Multi-model deployments

LMDeploy provides a proxy server for multi-model, multi-machine, multi-GPU setups with routing logic to select models based on request metadata, positioning it architecturally closer to TGI than to a single-engine deployment model.

Choosing the right stack

  • If maximum tokens/s and minimal TTFT on NVIDIA GPUs are your priority: TensorRT-LLM is the primary choice, leveraging FP8 and custom kernels to push throughput and to reach sub-100 ms TTFT at high concurrency or sub-10 ms at low concurrency.
  • If your workload is dominated by very long prompts with reuse (RAG, long analytic summarization): TGI v3 is a strong default, with prefix caching and chunking delivering large memory savings and major latency reductions relative to vLLM in published examples.
  • If you prefer an open, simple engine with an OpenAI-style API and strong baseline performance: vLLM remains the standard open baseline, with PagedAttention and continuous batching yielding 2–4× improvements over older stacks.
  • If you target open models like InternLM or Qwen and want aggressive quantization with multi-model serving: LMDeploy is a good fit, offering blocked KV, persistent batching, and int8/int4 KV quantization to increase request throughput.
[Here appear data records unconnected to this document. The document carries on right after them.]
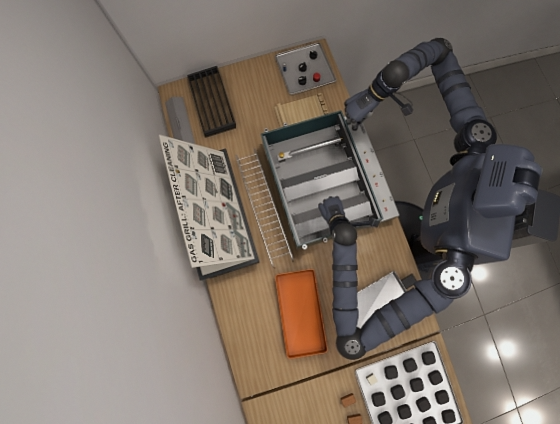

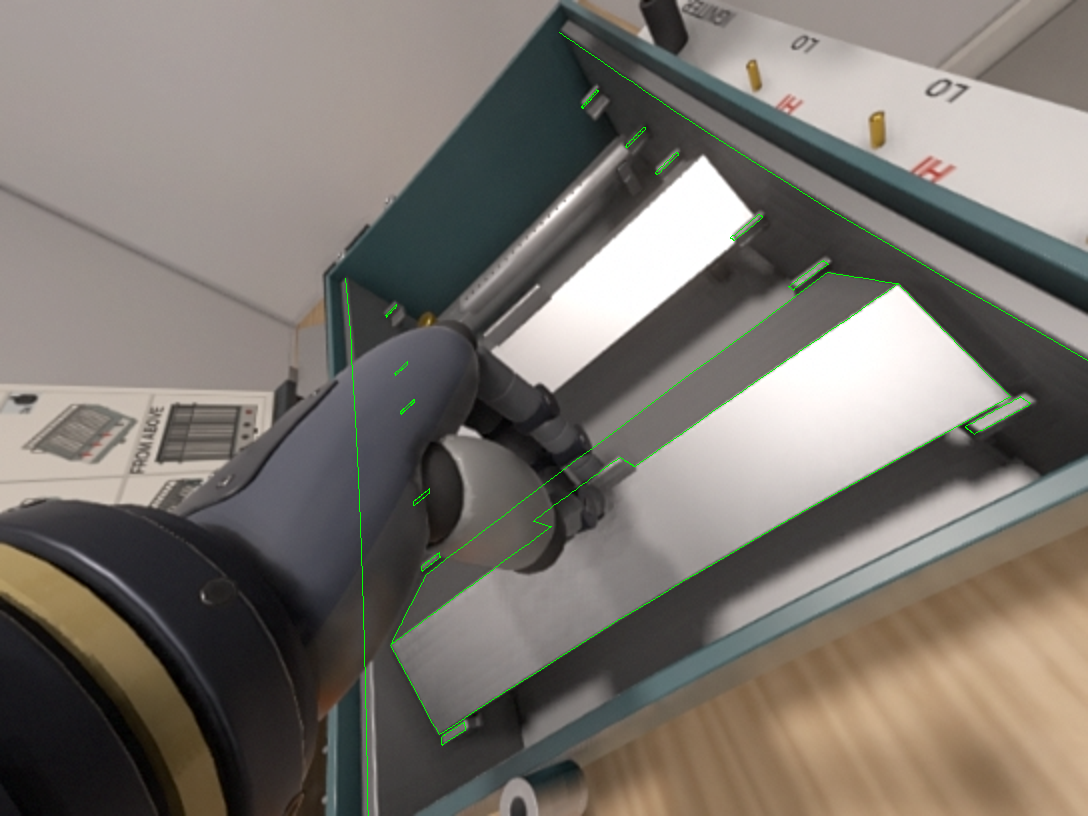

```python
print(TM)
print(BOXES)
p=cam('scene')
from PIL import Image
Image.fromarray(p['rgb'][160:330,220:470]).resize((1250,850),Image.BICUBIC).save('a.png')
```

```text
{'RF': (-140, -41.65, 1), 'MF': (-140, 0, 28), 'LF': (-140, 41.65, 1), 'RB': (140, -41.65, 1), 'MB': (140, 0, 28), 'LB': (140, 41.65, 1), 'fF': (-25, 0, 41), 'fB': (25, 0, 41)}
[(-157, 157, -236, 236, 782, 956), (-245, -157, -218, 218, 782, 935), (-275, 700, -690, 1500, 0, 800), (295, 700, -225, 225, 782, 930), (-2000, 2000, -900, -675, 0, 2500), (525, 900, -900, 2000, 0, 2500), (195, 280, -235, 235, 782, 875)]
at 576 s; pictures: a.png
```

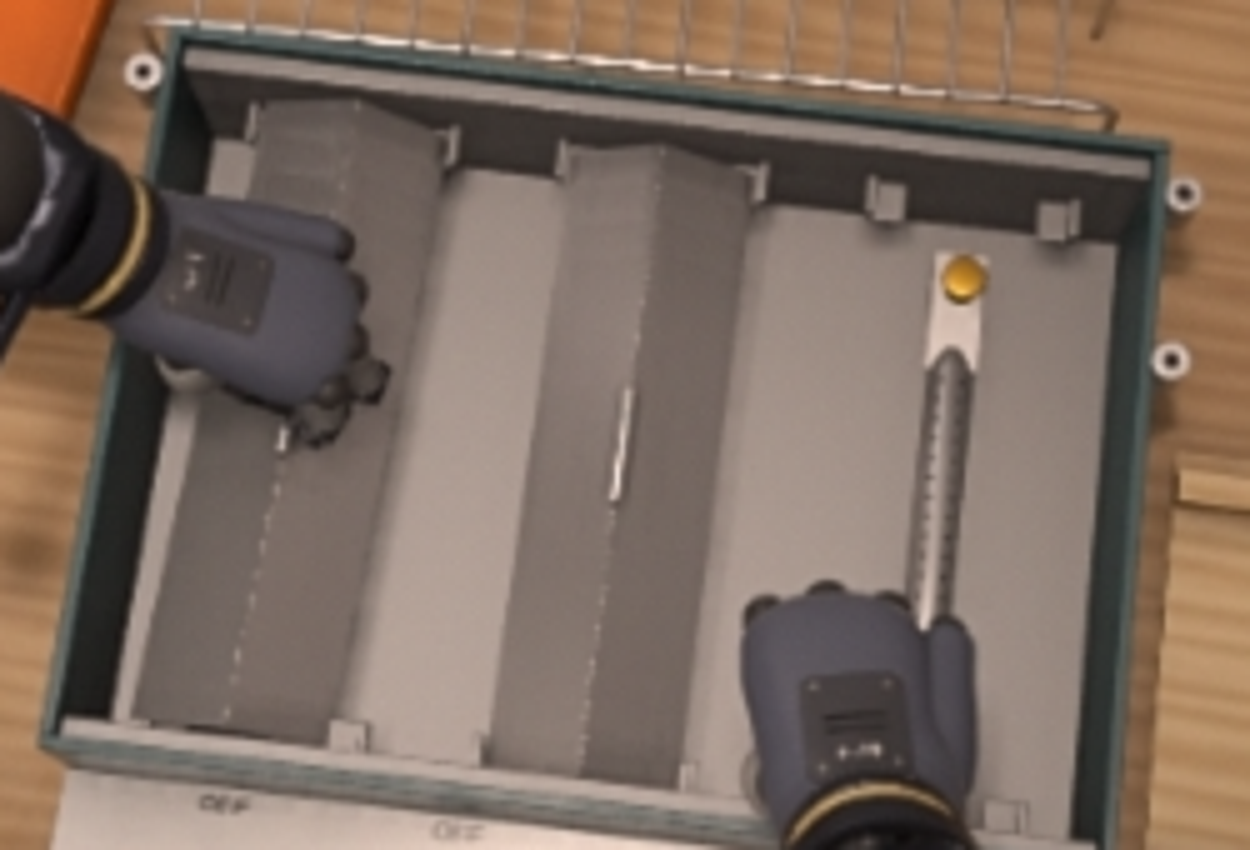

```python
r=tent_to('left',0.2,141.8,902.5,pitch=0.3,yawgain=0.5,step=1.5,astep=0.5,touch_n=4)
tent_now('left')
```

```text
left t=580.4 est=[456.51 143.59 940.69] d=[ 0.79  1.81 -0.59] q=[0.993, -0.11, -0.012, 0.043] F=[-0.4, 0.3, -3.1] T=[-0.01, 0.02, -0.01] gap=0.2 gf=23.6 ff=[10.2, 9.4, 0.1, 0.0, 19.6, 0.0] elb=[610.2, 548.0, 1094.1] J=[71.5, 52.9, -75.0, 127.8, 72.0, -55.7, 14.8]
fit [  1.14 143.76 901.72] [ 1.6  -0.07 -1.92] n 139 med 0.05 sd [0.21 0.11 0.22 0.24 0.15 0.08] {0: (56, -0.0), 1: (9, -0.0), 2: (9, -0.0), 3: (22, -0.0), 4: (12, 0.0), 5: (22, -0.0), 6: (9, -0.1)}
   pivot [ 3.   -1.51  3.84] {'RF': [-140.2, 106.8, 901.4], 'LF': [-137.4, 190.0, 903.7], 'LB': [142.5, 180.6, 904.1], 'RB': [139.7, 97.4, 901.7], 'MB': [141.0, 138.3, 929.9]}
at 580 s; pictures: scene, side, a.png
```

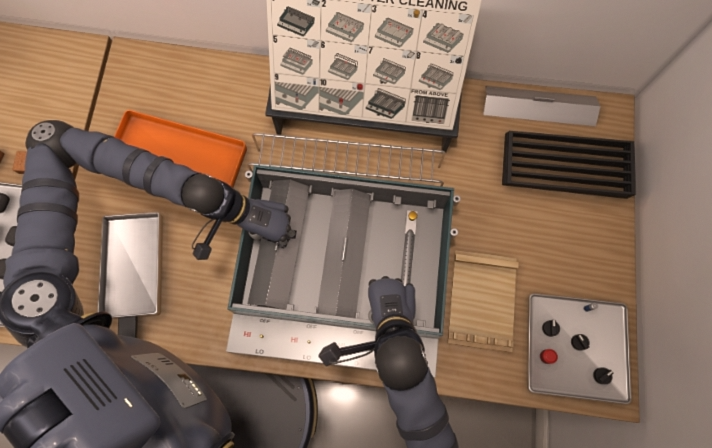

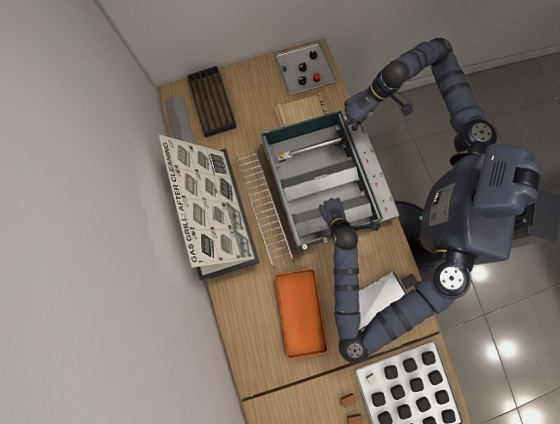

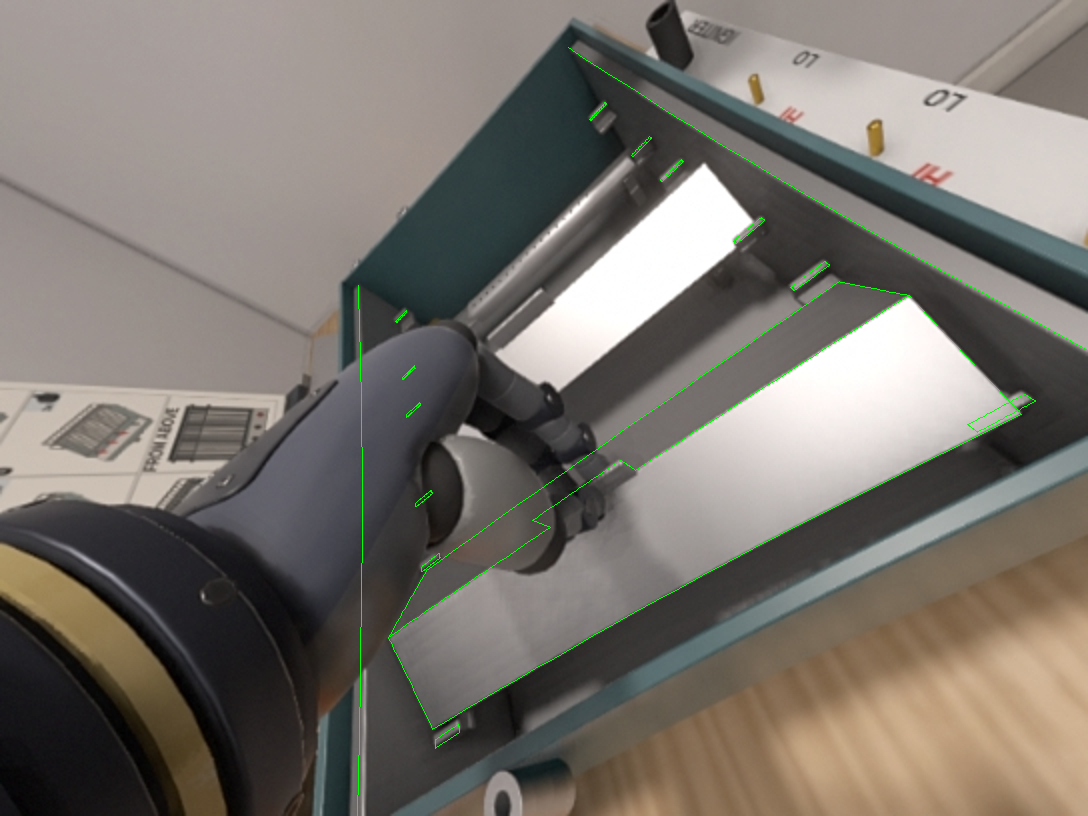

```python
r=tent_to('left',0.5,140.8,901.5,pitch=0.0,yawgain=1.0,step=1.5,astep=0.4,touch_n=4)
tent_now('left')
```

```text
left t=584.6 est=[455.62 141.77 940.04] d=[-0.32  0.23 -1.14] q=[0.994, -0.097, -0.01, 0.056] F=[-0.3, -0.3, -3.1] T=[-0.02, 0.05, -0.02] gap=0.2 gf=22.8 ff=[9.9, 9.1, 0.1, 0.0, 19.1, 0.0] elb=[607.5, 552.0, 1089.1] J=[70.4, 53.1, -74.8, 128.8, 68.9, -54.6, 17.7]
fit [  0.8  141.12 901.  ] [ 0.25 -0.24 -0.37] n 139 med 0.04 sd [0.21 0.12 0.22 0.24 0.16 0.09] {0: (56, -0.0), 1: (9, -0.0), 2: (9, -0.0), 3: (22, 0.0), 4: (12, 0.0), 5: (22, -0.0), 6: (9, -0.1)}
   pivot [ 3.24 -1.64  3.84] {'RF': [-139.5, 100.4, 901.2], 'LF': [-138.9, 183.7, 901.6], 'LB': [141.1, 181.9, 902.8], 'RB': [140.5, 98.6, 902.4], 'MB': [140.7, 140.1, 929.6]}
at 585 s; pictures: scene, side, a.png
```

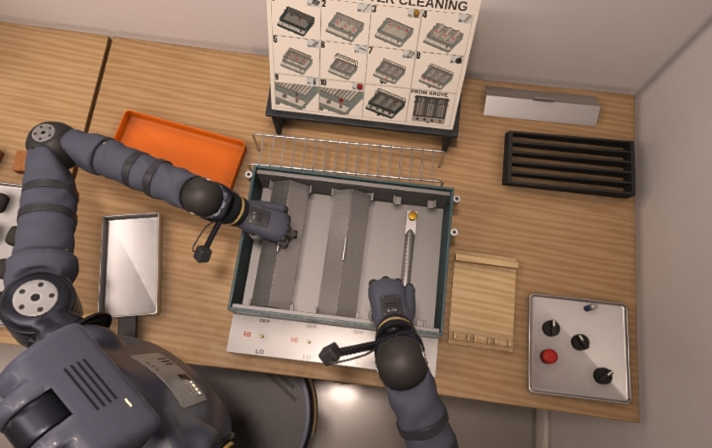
Many production environments combine these systems by workload: TensorRT-LLM for high-volume proprietary chat, TGI v3 for long-context analytics, and vLLM or LMDeploy for experimental and open-model workloads. The crucial step is to align throughput, latency tails, and KV behavior with your actual token distributions and compute cost per million tokens from measured tokens/s on your hardware.